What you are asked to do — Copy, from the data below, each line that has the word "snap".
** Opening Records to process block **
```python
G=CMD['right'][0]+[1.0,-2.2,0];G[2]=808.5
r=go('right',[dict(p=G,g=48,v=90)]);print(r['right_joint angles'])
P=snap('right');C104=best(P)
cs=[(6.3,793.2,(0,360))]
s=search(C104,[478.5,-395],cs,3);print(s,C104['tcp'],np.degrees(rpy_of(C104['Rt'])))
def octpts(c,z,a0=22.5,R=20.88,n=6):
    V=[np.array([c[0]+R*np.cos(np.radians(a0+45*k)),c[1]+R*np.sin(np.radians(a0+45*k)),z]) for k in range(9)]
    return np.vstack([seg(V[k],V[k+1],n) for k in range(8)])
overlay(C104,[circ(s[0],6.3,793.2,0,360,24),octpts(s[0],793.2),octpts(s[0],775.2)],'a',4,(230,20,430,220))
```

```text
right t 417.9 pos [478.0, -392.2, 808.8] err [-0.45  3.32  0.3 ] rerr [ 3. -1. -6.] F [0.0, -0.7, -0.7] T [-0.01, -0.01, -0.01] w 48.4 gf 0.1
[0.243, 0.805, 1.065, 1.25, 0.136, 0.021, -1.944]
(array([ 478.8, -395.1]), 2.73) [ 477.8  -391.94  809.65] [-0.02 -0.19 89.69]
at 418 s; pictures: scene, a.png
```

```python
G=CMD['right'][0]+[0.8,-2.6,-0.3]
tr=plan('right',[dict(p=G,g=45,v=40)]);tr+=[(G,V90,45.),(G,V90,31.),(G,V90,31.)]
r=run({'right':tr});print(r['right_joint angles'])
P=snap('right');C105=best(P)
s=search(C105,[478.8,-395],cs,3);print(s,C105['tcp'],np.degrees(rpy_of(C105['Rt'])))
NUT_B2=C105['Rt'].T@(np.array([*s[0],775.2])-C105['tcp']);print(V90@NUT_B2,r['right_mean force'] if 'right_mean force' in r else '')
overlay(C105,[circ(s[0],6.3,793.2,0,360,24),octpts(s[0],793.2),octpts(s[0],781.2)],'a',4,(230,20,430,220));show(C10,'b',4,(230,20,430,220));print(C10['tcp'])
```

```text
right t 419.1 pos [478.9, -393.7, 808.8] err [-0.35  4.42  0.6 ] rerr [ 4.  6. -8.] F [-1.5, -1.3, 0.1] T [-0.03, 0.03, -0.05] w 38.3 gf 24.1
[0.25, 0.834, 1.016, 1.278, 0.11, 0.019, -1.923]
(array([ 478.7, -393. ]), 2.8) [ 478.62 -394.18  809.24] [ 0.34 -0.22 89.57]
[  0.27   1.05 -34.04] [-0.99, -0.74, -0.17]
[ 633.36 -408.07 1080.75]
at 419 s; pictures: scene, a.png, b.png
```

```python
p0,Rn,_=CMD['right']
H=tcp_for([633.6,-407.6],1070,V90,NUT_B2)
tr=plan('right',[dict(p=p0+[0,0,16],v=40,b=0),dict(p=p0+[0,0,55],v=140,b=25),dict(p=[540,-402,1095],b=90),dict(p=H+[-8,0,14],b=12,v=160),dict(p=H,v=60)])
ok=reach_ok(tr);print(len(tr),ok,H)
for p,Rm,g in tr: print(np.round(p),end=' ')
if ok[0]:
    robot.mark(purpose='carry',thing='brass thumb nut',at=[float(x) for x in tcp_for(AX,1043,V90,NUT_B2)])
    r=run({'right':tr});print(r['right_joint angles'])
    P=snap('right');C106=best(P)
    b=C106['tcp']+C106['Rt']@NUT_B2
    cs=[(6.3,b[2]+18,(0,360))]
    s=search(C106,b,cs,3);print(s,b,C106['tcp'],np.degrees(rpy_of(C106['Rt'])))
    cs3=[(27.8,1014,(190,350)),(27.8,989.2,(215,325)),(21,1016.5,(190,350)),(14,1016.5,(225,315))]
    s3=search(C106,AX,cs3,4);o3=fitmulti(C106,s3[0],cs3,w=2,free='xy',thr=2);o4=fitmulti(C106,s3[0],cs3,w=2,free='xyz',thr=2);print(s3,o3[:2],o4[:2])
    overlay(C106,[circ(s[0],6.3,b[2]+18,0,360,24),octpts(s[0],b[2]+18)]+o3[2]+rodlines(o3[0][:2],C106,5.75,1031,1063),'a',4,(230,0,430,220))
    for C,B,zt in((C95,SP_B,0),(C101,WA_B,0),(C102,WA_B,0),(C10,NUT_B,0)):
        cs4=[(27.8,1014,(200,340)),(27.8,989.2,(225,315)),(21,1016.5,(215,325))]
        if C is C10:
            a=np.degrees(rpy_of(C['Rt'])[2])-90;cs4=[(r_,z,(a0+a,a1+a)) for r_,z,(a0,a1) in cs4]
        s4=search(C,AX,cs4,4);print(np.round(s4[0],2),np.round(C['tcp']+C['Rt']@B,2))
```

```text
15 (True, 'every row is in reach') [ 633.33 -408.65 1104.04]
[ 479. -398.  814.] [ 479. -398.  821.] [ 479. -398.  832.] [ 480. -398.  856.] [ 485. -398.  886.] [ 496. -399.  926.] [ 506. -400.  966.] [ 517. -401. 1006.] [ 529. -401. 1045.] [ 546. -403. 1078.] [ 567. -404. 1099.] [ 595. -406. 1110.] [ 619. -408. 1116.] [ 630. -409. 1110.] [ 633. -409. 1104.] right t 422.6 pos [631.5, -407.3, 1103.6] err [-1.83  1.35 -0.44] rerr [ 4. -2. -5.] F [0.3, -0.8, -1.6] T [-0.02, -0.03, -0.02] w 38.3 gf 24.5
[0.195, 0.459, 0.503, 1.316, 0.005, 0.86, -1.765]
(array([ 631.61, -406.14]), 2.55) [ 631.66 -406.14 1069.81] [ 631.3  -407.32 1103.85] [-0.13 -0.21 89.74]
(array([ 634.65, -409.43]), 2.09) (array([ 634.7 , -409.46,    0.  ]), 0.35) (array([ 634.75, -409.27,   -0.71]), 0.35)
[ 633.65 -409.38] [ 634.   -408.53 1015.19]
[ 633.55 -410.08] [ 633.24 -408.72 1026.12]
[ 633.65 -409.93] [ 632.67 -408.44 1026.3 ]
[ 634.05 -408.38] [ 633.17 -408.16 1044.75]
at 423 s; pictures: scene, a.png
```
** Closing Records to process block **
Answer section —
P=snap('right');C104=best(P)
P=snap('right');C105=best(P)
    P=snap('right');C106=best(P)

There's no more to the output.